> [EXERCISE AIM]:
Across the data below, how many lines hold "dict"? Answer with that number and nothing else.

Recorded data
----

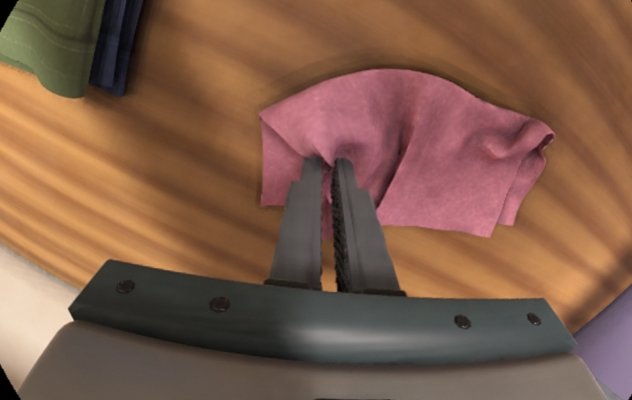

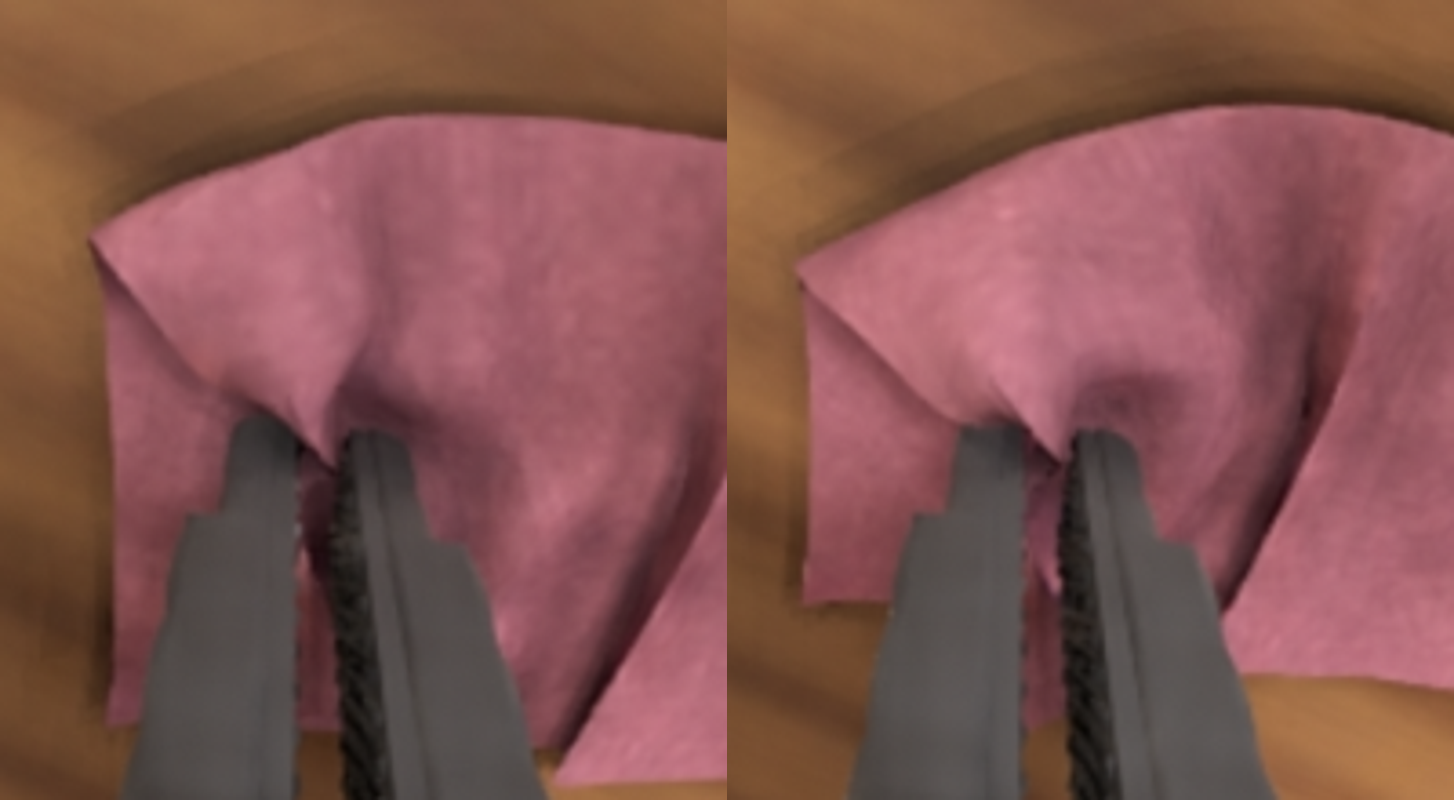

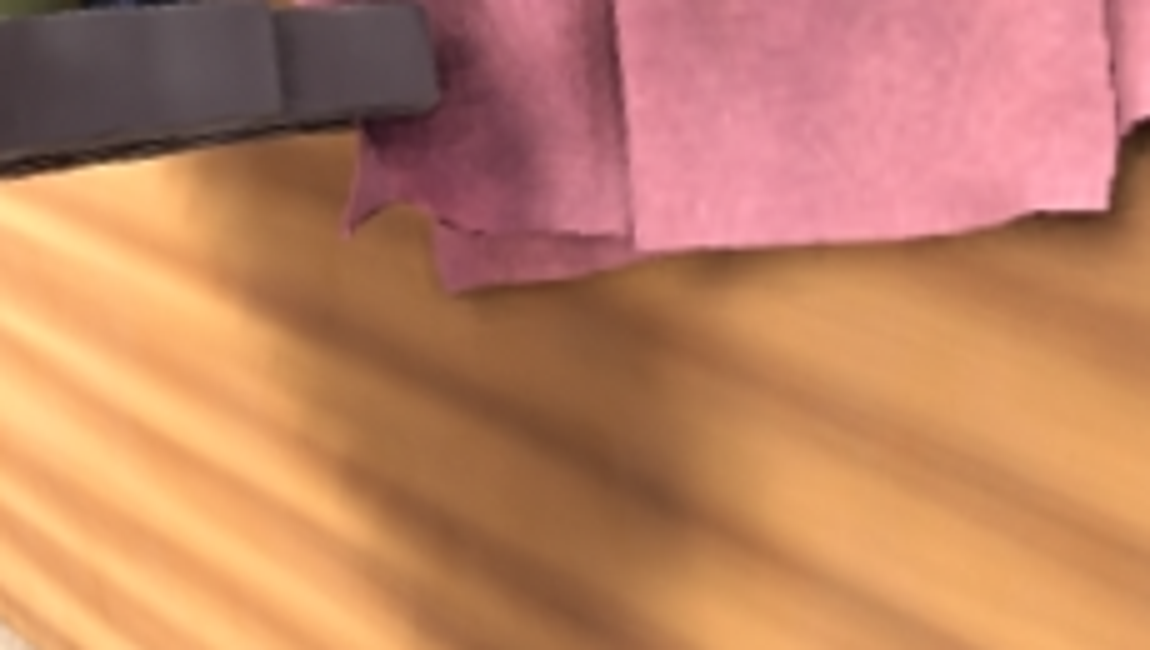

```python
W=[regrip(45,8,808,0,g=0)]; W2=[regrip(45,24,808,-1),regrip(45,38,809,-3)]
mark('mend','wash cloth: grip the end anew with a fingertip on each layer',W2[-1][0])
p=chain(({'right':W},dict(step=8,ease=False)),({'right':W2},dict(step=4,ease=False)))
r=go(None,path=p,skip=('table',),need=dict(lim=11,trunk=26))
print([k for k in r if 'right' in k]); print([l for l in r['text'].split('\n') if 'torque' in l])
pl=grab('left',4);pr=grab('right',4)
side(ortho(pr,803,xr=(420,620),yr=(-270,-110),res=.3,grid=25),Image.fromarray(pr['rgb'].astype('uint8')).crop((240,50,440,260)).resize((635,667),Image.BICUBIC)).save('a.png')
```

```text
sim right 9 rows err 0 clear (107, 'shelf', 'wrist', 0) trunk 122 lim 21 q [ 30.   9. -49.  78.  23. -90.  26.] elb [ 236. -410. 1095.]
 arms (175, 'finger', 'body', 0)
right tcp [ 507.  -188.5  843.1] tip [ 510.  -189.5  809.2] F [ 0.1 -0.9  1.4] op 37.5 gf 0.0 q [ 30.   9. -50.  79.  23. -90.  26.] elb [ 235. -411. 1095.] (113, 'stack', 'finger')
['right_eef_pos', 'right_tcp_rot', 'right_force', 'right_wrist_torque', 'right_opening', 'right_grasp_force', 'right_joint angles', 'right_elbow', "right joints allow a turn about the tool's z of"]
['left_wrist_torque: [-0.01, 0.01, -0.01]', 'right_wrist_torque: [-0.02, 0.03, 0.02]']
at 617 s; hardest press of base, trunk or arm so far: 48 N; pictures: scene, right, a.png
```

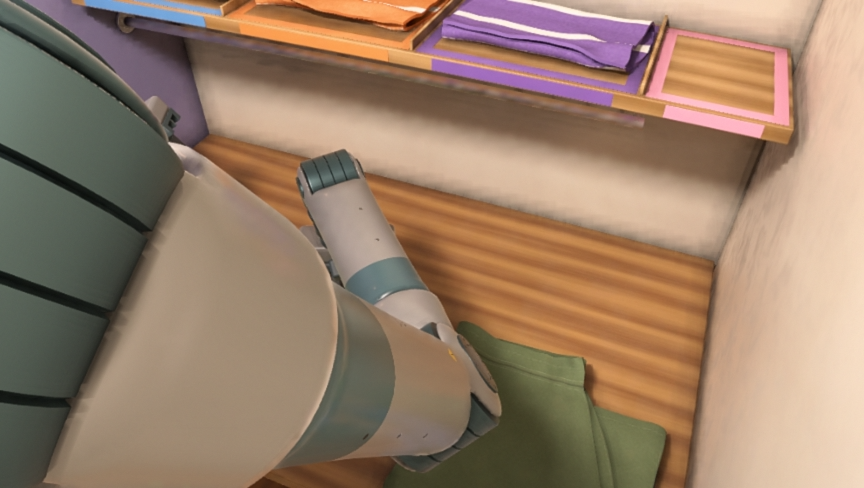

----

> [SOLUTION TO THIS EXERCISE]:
2